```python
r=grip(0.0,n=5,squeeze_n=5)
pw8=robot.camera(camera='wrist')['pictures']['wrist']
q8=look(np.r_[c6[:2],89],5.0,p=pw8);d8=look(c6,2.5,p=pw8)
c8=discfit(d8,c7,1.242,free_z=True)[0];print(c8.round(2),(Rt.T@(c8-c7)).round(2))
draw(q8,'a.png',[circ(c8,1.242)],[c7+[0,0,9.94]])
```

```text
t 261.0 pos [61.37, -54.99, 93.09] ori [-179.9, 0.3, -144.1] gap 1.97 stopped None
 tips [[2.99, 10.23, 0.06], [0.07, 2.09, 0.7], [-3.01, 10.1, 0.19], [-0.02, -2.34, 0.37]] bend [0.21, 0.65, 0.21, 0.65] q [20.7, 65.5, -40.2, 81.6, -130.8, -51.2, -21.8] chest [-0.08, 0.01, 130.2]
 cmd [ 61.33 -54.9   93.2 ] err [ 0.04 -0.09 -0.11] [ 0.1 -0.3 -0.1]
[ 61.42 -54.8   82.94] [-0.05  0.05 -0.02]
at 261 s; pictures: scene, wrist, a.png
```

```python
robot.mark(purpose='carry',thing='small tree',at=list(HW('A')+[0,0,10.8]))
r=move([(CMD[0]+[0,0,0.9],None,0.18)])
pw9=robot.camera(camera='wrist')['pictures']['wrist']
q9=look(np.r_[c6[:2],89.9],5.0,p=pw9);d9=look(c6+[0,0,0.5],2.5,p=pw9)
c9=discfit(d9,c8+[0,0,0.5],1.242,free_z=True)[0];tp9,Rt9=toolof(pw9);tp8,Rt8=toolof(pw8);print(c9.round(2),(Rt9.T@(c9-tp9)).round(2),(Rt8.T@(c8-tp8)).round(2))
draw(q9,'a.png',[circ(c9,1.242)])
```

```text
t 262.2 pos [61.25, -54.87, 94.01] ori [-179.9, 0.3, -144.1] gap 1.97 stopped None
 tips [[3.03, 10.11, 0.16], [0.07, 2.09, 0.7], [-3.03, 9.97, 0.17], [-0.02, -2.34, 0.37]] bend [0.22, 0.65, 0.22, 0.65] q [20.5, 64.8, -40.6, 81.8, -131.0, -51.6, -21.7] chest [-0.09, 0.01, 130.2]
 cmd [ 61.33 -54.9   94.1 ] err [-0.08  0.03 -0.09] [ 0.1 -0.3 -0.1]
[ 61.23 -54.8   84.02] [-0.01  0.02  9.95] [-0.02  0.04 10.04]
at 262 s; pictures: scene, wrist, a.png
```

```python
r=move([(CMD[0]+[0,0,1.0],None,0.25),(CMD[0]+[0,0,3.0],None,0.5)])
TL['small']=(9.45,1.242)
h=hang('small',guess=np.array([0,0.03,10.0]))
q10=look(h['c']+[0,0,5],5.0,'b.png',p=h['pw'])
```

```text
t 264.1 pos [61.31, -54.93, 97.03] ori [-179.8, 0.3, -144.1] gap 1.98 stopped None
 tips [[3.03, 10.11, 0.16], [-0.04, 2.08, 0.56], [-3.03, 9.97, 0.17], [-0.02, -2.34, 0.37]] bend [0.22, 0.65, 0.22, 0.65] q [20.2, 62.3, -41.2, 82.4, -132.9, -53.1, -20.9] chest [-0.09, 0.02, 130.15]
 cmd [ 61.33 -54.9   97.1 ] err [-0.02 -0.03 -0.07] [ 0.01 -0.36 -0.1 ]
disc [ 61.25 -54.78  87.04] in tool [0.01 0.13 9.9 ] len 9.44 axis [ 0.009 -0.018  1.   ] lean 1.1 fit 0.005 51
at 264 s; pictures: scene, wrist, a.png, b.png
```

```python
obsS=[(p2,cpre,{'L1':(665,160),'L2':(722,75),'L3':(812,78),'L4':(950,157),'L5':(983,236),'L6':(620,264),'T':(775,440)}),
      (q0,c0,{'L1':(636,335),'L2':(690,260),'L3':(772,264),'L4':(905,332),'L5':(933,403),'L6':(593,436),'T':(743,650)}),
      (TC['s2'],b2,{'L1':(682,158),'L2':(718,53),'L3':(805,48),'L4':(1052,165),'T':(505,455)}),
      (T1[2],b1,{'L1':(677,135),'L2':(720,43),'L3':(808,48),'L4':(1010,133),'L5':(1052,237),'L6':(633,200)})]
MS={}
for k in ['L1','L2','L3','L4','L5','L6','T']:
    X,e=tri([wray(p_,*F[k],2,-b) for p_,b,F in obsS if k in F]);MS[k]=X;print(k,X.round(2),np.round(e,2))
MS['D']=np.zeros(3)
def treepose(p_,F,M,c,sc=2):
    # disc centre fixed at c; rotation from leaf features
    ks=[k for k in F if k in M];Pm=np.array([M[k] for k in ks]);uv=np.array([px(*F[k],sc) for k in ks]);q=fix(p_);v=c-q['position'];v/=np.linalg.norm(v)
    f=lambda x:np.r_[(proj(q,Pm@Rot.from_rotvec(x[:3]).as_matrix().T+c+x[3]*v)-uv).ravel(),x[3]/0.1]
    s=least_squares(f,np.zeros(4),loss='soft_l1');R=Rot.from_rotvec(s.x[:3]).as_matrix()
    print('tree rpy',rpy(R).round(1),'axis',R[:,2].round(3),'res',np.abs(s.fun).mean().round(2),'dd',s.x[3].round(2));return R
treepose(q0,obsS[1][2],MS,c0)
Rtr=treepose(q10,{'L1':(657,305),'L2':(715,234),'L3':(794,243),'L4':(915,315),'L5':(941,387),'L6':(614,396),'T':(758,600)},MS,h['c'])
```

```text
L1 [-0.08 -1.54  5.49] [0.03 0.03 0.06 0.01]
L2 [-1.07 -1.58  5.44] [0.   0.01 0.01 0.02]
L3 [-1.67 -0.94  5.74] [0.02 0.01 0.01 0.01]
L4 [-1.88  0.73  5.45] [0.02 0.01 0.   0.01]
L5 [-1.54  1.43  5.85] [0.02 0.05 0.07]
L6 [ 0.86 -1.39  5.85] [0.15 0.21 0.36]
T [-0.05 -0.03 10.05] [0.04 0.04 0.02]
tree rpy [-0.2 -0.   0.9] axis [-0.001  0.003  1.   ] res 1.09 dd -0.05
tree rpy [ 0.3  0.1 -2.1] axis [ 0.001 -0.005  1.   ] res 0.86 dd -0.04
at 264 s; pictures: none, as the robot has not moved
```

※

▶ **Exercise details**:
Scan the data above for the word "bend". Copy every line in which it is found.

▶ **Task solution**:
 tips [[2.99, 10.23, 0.06], [0.07, 2.09, 0.7], [-3.01, 10.1, 0.19], [-0.02, -2.34, 0.37]] bend [0.21, 0.65, 0.21, 0.65] q [20.7, 65.5, -40.2, 81.6, -130.8, -51.2, -21.8] chest [-0.08, 0.01, 130.2]
 tips [[3.03, 10.11, 0.16], [0.07, 2.09, 0.7], [-3.03, 9.97, 0.17], [-0.02, -2.34, 0.37]] bend [0.22, 0.65, 0.22, 0.65] q [20.5, 64.8, -40.6, 81.8, -131.0, -51.6, -21.7] chest [-0.09, 0.01, 130.2]
 tips [[3.03, 10.11, 0.16], [-0.04, 2.08, 0.56], [-3.03, 9.97, 0.17], [-0.02, -2.34, 0.37]] bend [0.22, 0.65, 0.22, 0.65] q [20.2, 62.3, -41.2, 82.4, -132.9, -53.1, -20.9] chest [-0.09, 0.02, 130.15]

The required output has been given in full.